A Terceira Turma do Superior Tribunal de Justiça (STJ) não reconheceu o direito a indenização pela valorização de imóvel comprado na planta, pleiteada por comprador que requereu rescisão judicial do contrato de promessa de compra e venda antes da entrega do bem, em virtude de atraso na conclusão da obra.

Ao rejeitar, por unanimidade, o recurso do comprador, o colegiado registrou que a eventual valorização do imóvel não se enquadra como perdas e danos, bem como não significa a frustração de um ganho que ele pudesse legitimamente esperar.

O relator, ministro Villas Bôas Cueva, afirmou que o acréscimo de valor do imóvel pleiteado pelo comprador não decorreu da inexecução do contrato – como exigido no artigo 43, inciso II, da Lei 4.591/1964 –, mas de fatores externos, de ordem eminentemente econômica.

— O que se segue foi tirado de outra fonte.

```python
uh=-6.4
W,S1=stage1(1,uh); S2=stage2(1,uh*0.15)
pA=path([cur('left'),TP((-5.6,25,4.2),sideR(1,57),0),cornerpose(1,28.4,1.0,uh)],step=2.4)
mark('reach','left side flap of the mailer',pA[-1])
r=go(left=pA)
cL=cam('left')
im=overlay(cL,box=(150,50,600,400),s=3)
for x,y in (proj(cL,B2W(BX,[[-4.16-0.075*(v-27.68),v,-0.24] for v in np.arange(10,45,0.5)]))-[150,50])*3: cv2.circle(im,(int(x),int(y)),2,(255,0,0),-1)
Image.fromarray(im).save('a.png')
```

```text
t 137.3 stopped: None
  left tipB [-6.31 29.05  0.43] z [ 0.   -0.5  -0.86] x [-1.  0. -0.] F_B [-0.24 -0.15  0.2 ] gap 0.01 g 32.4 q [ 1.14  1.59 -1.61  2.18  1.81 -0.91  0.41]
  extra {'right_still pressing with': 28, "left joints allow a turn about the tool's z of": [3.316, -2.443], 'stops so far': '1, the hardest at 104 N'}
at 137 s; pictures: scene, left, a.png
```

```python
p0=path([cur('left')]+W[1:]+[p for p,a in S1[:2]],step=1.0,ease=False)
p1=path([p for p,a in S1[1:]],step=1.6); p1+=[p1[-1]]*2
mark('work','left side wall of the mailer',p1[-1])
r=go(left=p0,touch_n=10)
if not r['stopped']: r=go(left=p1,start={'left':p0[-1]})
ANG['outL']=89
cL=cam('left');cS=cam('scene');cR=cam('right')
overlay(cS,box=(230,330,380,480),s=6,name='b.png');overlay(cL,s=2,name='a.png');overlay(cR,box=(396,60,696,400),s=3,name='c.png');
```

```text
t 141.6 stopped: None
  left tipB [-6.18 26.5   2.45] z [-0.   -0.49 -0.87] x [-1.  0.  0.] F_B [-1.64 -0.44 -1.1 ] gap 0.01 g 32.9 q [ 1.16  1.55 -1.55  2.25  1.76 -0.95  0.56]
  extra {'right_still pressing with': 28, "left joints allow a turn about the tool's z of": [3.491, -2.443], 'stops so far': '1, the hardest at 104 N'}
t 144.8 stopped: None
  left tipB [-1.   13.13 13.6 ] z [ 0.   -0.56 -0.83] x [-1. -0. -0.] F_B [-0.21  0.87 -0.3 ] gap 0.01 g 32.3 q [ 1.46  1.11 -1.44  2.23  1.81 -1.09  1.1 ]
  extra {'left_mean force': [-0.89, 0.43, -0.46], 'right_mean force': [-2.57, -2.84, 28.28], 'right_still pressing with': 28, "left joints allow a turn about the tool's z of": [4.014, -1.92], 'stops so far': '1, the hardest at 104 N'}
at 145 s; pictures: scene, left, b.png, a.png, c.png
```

Rescisão do contrato e lucros cessantes

Após a incorporadora apresentar novo cronograma de conclusão da obra, com atraso de cerca de 14 meses em relação ao prazo inicial, o consumidor ajuizou ação pleiteando a rescisão do contrato de compra de dois apartamentos e a indenização de perdas e danos e de lucros cessantes.

O juiz de primeiro grau determinou a resolução do contrato e a restituição dos valores pagos pelo comprador. O Tribunal de Justiça do Rio de Janeiro (TJRJ) ordenou também o pagamento de lucros cessantes, com base no preço de mercado do aluguel das unidades prometidas, por todo o período do atraso até a data da rescisão do contrato.

Ao STJ, o consumidor pediu que, no cálculo da indenização por dano material, fosse incluída a valorização do imóvel no período compreendido entre a assinatura do contrato e a data prometida para a efetiva entrega do prédio.

Eventual valorização de imóvel não equivale a perdas e danos

O ministro Villas Bôas Cueva explicou que, conforme o artigo 403 do Código Civil, as perdas e danos só incluem os prejuízos efetivos e os lucros cessantes causados por efeito direto e imediato da inexecução do contrato, ainda que esta resulte de dolo do devedor. Assim, a tese do comprador dos imóveis “não encontra amparo legal”.

O relator apontou jurisprudência do STJ que diz ser a valorização de imóvel um fenômeno meramente econômico, e não fruto ou produto do bem, pois ela decorre da própria existência do imóvel no decorrer do tempo, conjugada a outros fatores, como localização e estado de conservação (REsp 1.349.788).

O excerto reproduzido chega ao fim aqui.